YOU could call them the Ferguson files. What does it take to make unlikely provincial title pretenders into Scottish football’s market leaders? And what are the little leadership hints that can get everyone at a football club – from first team players right down to the ground staff – pulling in the same direction to scale heights which previously seemed impossible?

It will be 40 years next year since Sir Alex Ferguson achieved the unimaginable and cracked the unbroken 14-year hegemony of Celtic and Rangers at the top of the Scottish top flight, the perfect case study for this season’s wannabes such as Hearts, Hibs, Aberdeen again, Kilmarnock and even Livingston as they attempt to do battle with the two Glasgow giants in what appears for now at least to be the most open league race in years. For the record, it is currently 33 years and counting since anyone other than Celtic and Rangers could call themselves champions of Scotland.

Not only was John McMaster a major participant in the storied Ferguson era at Aberdeen – he made more than 300 first team appearances during an era where Aberdeen scooped three league titles, four Scottish Cups, one league cup, the Cup Winners Cup and the Super Cup – he had privileged access during that era to a one-man management and leadership masterclass.

That is why he, in tandem with his business partners Neil Martin and Robin McAusland from the form Route To Employment, are keen to pass on some of the tricks of Ferguson’s trade to the aspiring business leaders of the next generation. Whether it is corporate networking events in Aberdeen, training days at legal firms, Chartered Institute of Management (CMI) accredited course components at venues such as the University of Strathclyde business school, the trio are gaining traction via McMaster’s personal insights into Ferguson’s management style which is more transferable to other realms of business than you might imagine. McMaster, a former Swansea City scout, has revelled in this outlet, much in the way that John Gahagan, with whom he worked during his stint as assistant manager at Morton, has become one of Scottish football’s foremost after-dinner turns.

“Football is a world-wide business now, one of the biggest in the world,” says McMaster. “We have an American businessman wanting to buy Wembley, that tells me everything. But I feel sometimes there is a little bit of insecurity in other fields about taking lessons from football.

“When we won the trophy, our first league trophy, in ’79-80, there was a team picture at the Beach End at Pittodrie,” he recalls. “Everyone was involved in it, from the chairman right down the groundsman, to the maintenance staff, old aged pensioners, wives, families, the lot. We were all there - maybe a couple of hundred people. We had 46 players back in those days with four staff - Fergie, Pat Stanton, Teddy Scott and the physio.

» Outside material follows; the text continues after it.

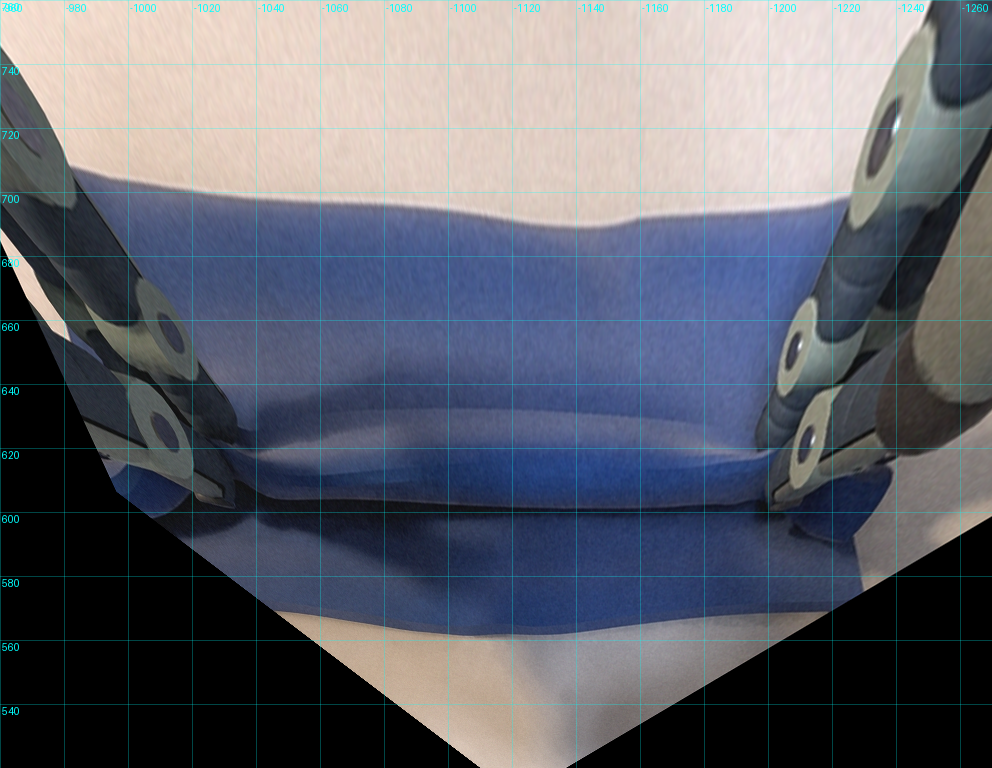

“That caring side is the biggest thing that comes out in me with Fergie,” McMaster adds. “A lot of people see this nutcase, throwing teacups around, they still have this image of him. Then I start telling them what he did for me, and for other players, what he still does to this day. He still phones people up, gets cards sent to them. The awareness to know everybody’s name - that is powerful, very impressive. He knew every kid in the dressing room’s names. He knew their mums and their grannies’ names too. Because he targeted them.

“He’s got a family tree in the sports industry which is still growing. He was always looking after you, and he got that loyalty in return.”

McMaster’s own story began when he was signed in 1972 from Port Glasgow Rovers and been part of Aberdeen’s plans under Jimmy Bonthrone and Ally McLeod but it wasn’t until Billy McNeill arrived at the club that he truly felt at home. When McNeill left for the manager’s job at Celtic, it was the start of Fergie time.

“Fergie inherited the team and when he came in he started talking about St Mirren, how good the likes of Frank McGarvey and Billy Stark were,” said McMaster. “But our lads had beaten St Mirren in pretty much every game we had played for six years. So I said to him ‘you are going to have to stop talking about St Mirren because you are going to lose the dressing room’ and he took it on board. It wasn’t like he just dismissed you. He knew he had experienced players there. And all of sudden it just changed.

“Whether it was a game of table tennis, snooker, head tennis or whatever, you couldn’t get beaten because you got slaughtered,” says McMaster. “He introduced a game called ‘tips’ which we used to play it in Greenock, up at Gibshill. It was one touch, defending a goal, with a kerb for your goal. Fergie and Archie Knox used to go into the gym of an afternoon at 2pm and come out at 4pm, just because they wanted to beat each other so much. We would do it with four goals, two on each side, you would have three lives and you were out, it was great for your awareness and trusting your team-mates.”

“There is the odd funny story but that is not what we are about,” says Martin, “that is just to help deliver the message. We are typically talking to 30-year-old students, who pay for their own tuition, they have maybe stepped out for a year, so these are highly motivated individuals keen to get up that ladder. When we were talking to John, it was clear to us that the way Sir Alex Ferguson worked, there was a structure to it - whether he had actually sat down and developed that or not.”

And what of those funny stories, without too much in the way of a spoiler alert? “They are mainly all about big Dougie Rougvie,” says McMaster.